Our objective is to empower the neurosurgical field with simulation training methods that directly correlate to better, more accurate patient care.
Clifton Park, NY (Vocus) March 15, 2010
Kitware, a company that builds open source platforms and develops advanced research solutions, has received a two-year grant from the National Institutes of Health (NIH) totaling more than $600,000 to focus research efforts on developing approach-specific, multi-GPU, multi-tool, high-realism neurosurgery simulation. The goal of the research is to work towards an interactive simulator that replicates future neurosurgery cases of young surgeons, enabling hospitals faced with compressed intern schedules to accelerate training and improve skills.
“Simulation has made limited inroads in neurosurgery despite its proven advantages over traditional surgical training,” said Dr. Michel Audette, R&D Engineer at Kitware. “Our objective is to empower the neurosurgical field with simulation training methods that directly correlate to better, more accurate patient care.”

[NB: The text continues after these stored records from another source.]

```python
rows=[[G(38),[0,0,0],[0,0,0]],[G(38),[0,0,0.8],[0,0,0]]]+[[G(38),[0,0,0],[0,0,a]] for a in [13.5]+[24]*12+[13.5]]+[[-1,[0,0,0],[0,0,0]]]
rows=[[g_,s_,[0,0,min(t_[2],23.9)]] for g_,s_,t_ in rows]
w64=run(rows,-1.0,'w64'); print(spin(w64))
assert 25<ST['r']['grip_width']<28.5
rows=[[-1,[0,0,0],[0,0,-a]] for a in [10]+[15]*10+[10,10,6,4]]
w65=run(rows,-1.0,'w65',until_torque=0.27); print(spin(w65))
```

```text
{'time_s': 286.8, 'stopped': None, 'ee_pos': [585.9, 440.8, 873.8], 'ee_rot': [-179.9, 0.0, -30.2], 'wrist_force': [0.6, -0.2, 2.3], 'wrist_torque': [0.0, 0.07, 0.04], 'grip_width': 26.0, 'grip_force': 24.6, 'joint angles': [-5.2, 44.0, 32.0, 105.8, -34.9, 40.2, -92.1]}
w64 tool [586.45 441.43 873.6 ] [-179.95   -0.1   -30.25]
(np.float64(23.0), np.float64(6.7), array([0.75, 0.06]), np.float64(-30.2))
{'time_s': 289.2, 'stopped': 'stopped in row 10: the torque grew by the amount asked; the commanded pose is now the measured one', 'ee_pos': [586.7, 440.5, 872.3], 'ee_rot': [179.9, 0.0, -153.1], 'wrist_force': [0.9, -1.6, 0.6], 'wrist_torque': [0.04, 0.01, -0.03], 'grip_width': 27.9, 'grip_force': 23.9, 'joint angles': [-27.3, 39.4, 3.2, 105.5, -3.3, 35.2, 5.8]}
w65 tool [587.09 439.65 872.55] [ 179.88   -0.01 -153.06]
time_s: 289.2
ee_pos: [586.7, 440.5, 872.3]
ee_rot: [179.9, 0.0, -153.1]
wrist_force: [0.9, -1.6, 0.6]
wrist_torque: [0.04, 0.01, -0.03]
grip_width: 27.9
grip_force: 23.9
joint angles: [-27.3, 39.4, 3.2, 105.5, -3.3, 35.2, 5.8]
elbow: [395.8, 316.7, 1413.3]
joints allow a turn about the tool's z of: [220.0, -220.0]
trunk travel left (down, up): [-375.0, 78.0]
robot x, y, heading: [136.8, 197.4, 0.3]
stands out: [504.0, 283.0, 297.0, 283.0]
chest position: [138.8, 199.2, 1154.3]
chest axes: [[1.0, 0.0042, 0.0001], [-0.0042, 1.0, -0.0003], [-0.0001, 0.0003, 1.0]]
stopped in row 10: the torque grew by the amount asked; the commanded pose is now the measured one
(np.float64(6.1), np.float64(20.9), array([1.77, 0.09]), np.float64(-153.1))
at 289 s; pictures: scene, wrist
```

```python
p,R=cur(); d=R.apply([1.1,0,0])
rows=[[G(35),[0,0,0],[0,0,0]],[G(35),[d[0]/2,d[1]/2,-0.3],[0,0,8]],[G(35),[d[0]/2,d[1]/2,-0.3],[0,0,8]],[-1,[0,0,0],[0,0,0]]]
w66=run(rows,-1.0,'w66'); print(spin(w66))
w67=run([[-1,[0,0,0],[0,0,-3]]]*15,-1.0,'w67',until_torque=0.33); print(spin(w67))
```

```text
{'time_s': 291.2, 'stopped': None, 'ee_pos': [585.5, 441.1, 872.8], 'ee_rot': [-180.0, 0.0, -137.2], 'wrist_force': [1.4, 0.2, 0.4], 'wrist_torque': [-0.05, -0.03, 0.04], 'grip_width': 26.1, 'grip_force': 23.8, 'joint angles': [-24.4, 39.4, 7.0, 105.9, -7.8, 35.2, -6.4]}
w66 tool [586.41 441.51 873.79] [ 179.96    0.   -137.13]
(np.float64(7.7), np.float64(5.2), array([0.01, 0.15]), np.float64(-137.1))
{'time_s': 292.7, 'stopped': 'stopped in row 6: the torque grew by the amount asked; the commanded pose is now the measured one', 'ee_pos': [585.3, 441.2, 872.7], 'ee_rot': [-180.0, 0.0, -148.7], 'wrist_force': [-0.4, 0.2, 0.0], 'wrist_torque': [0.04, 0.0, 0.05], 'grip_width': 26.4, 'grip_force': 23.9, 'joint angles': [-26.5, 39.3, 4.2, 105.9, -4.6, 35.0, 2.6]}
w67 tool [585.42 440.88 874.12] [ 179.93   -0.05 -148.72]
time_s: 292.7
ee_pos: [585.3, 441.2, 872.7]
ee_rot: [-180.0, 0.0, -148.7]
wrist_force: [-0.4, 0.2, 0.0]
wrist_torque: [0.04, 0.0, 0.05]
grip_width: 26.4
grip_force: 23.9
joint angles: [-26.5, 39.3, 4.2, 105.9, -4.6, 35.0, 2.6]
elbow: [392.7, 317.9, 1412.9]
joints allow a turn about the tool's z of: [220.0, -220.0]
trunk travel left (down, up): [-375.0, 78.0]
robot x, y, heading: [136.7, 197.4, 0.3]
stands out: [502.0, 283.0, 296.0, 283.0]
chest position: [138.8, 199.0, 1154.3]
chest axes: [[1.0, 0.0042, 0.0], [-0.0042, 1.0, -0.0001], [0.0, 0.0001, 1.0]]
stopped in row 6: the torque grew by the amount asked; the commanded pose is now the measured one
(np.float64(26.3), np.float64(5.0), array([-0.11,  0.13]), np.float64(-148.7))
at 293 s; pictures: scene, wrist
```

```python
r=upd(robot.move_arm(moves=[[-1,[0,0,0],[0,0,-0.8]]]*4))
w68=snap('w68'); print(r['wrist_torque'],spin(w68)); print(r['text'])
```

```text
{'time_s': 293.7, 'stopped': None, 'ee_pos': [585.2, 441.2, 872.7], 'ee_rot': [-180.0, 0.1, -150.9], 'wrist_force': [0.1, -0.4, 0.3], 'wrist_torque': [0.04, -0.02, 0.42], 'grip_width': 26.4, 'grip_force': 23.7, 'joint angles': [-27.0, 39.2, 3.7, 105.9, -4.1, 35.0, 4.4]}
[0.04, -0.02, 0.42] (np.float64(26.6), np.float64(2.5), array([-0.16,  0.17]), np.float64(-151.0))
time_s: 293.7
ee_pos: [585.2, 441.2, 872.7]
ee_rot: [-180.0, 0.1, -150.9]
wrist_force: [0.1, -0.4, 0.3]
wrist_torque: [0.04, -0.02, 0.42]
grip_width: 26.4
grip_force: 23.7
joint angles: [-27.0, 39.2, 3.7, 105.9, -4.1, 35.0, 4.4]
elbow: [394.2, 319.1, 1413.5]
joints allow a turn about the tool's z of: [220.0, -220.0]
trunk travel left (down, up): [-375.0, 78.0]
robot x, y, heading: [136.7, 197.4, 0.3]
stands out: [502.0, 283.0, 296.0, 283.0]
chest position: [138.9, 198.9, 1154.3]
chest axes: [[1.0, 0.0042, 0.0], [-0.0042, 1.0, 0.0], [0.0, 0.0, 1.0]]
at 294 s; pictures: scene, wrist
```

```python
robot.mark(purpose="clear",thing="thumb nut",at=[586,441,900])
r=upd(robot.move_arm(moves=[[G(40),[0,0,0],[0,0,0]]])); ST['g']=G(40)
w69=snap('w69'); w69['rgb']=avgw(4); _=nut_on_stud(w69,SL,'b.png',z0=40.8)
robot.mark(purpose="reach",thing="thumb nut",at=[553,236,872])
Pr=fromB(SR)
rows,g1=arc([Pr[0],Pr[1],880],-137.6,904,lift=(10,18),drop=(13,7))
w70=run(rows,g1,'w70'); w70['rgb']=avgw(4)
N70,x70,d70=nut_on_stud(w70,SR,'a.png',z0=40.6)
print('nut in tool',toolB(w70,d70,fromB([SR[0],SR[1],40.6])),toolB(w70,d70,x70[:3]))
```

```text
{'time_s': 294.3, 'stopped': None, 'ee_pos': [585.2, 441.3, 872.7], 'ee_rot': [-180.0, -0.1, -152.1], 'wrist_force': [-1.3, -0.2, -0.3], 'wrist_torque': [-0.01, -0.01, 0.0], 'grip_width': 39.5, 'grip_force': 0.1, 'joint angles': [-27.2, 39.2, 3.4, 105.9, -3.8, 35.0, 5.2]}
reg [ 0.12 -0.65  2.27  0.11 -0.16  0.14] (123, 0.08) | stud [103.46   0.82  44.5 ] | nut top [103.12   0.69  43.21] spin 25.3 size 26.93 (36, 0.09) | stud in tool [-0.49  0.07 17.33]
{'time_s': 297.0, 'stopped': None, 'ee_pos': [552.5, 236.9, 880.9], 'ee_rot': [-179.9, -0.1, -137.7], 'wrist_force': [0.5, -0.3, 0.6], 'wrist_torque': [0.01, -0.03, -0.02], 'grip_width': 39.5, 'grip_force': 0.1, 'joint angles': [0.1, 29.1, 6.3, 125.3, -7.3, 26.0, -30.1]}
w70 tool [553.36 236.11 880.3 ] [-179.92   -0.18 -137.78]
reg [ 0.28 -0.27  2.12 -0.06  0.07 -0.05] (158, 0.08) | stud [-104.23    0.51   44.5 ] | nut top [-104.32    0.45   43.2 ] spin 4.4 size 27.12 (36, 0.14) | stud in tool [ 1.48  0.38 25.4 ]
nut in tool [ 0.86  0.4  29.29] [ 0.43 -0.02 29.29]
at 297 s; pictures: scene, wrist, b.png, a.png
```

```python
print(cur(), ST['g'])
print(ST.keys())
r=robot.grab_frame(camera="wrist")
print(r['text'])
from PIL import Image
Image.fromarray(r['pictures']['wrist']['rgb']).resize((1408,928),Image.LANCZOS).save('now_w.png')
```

Kitware has developed a variety of applications and toolkits to support the analysis and visualization of complex biological systems. As leaders in the field of image analysis, registration and segmentation Kitware offers GPU-based methods for data display, volume rendering, image processing and advanced interactive. As a participant in large-scale research initiatives such as the NIH US National Center for Biomedical Computing, Kitware is part of the nation’s core effort to build a computational infrastructure for biomedical computing.
Historically, simulation has over-emphasized needle insertion and failed to address requirements of surgeons-in-training on potential caseloads. Existing simulators do not ably reconcile the conflicting clinical requirements of neurosurgery; their underlying models are insufficiently sparse to resolve large tissue displacements and they are insufficiently descriptive of critical tissues at risk in each intervention.
Kitware will set out to prove that for interactive neurosurgery simulation to be relevant and technically feasible, the following has to occur:
- Anatomical modeling must be sufficiently descriptive in intra-surgical motion and tissue morphology;
- Biomechanics must be faithful to tissue response;
- Haptics must afford multi-tool interaction;
- And the system must meet clinical requirements reflecting the specific surgical approach and pathology.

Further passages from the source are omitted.